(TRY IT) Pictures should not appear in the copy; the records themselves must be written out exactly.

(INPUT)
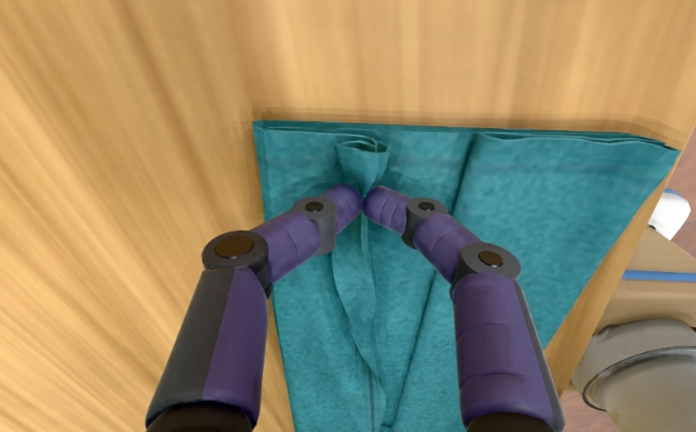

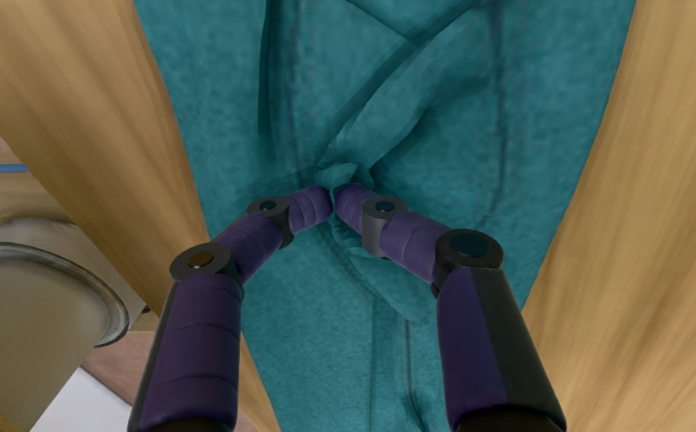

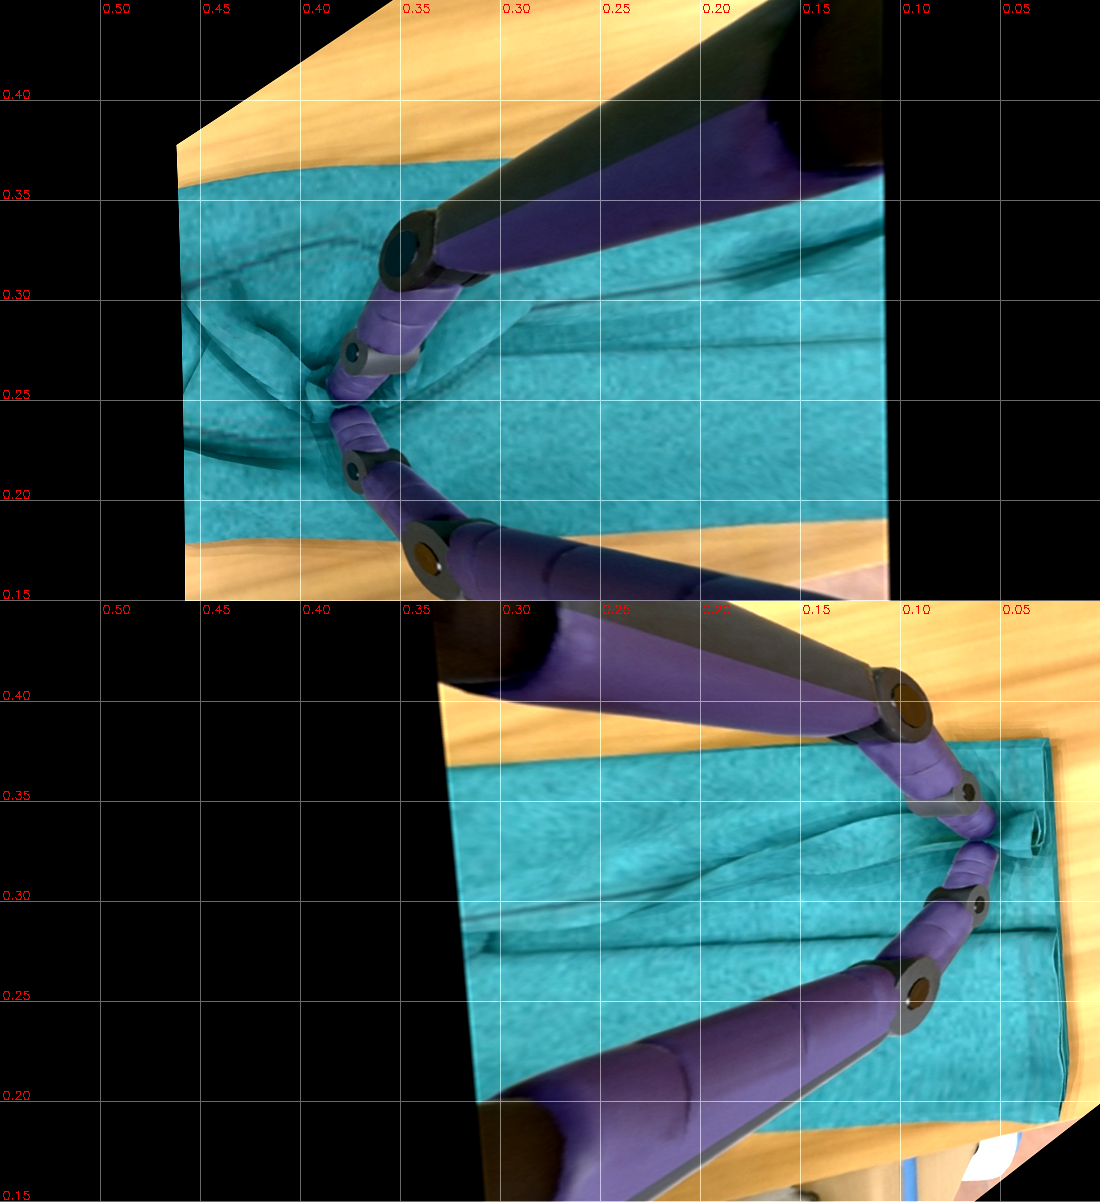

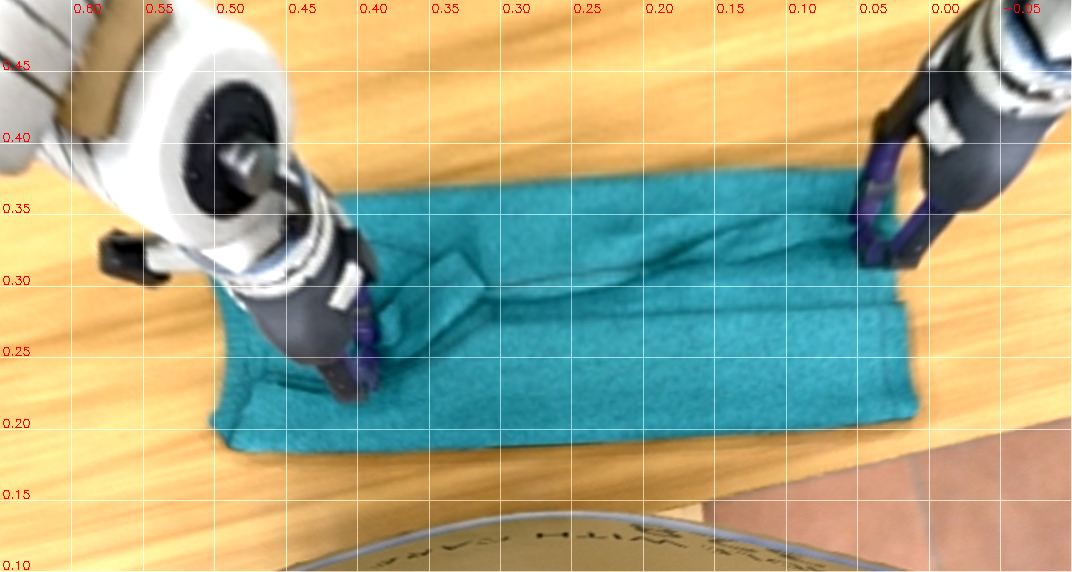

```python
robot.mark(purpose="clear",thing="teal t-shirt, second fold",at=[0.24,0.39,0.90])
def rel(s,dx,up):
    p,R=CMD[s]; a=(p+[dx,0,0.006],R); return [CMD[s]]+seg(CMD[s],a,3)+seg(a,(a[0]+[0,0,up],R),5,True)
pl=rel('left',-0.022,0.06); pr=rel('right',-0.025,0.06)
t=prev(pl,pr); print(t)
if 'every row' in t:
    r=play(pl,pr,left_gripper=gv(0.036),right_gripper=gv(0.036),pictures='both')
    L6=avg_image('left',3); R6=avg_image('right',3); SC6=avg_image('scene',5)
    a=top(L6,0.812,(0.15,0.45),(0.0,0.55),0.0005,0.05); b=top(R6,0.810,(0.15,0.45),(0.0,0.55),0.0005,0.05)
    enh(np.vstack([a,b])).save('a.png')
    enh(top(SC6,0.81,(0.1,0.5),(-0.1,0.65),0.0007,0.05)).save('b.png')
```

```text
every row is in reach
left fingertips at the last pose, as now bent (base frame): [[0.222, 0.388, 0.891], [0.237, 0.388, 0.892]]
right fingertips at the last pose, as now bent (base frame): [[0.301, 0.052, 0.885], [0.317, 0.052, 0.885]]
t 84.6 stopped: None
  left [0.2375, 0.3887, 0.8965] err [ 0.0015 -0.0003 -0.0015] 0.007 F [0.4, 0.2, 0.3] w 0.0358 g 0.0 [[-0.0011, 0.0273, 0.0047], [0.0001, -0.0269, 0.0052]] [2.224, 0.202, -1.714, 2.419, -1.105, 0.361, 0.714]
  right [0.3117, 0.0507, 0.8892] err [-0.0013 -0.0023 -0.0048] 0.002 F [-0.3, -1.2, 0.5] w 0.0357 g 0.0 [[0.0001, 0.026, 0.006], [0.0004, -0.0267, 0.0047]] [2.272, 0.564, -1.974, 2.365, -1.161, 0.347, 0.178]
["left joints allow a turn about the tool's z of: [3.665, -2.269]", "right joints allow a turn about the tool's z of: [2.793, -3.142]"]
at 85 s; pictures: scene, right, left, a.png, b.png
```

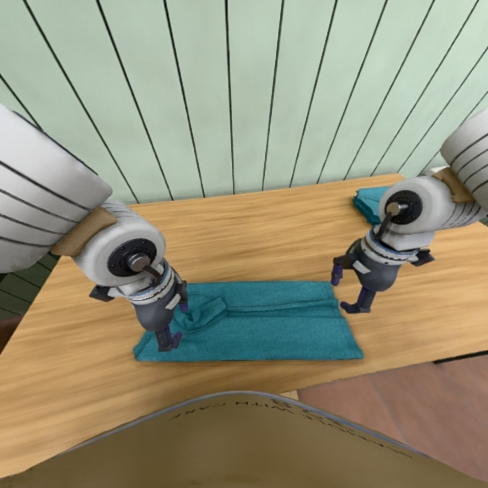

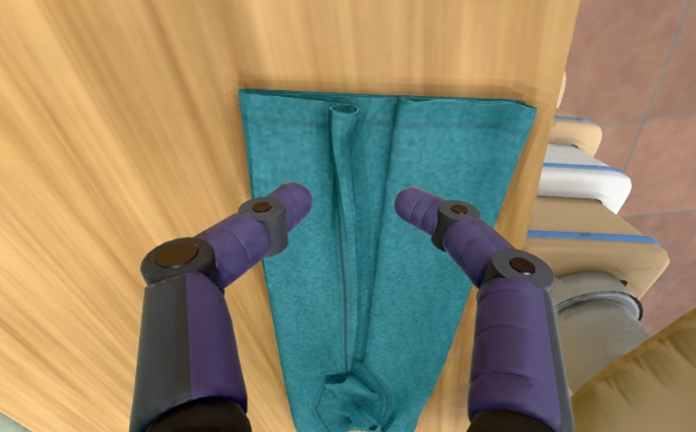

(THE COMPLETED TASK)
```python
robot.mark(purpose="clear",thing="teal t-shirt, second fold",at=[0.24,0.39,0.90])
def rel(s,dx,up):
    p,R=CMD[s]; a=(p+[dx,0,0.006],R); return [CMD[s]]+seg(CMD[s],a,3)+seg(a,(a[0]+[0,0,up],R),5,True)
pl=rel('left',-0.022,0.06); pr=rel('right',-0.025,0.06)
t=prev(pl,pr); print(t)
if 'every row' in t:
    r=play(pl,pr,left_gripper=gv(0.036),right_gripper=gv(0.036),pictures='both')
    L6=avg_image('left',3); R6=avg_image('right',3); SC6=avg_image('scene',5)
    a=top(L6,0.812,(0.15,0.45),(0.0,0.55),0.0005,0.05); b=top(R6,0.810,(0.15,0.45),(0.0,0.55),0.0005,0.05)
    enh(np.vstack([a,b])).save('a.png')
    enh(top(SC6,0.81,(0.1,0.5),(-0.1,0.65),0.0007,0.05)).save('b.png')
```

```text
every row is in reach
left fingertips at the last pose, as now bent (base frame): [[0.222, 0.388, 0.891], [0.237, 0.388, 0.892]]
right fingertips at the last pose, as now bent (base frame): [[0.301, 0.052, 0.885], [0.317, 0.052, 0.885]]
t 84.6 stopped: None
  left [0.2375, 0.3887, 0.8965] err [ 0.0015 -0.0003 -0.0015] 0.007 F [0.4, 0.2, 0.3] w 0.0358 g 0.0 [[-0.0011, 0.0273, 0.0047], [0.0001, -0.0269, 0.0052]] [2.224, 0.202, -1.714, 2.419, -1.105, 0.361, 0.714]
  right [0.3117, 0.0507, 0.8892] err [-0.0013 -0.0023 -0.0048] 0.002 F [-0.3, -1.2, 0.5] w 0.0357 g 0.0 [[0.0001, 0.026, 0.006], [0.0004, -0.0267, 0.0047]] [2.272, 0.564, -1.974, 2.365, -1.161, 0.347, 0.178]
["left joints allow a turn about the tool's z of: [3.665, -2.269]", "right joints allow a turn about the tool's z of: [2.793, -3.142]"]
at 85 s; pictures: scene, right, left, a.png, b.png
```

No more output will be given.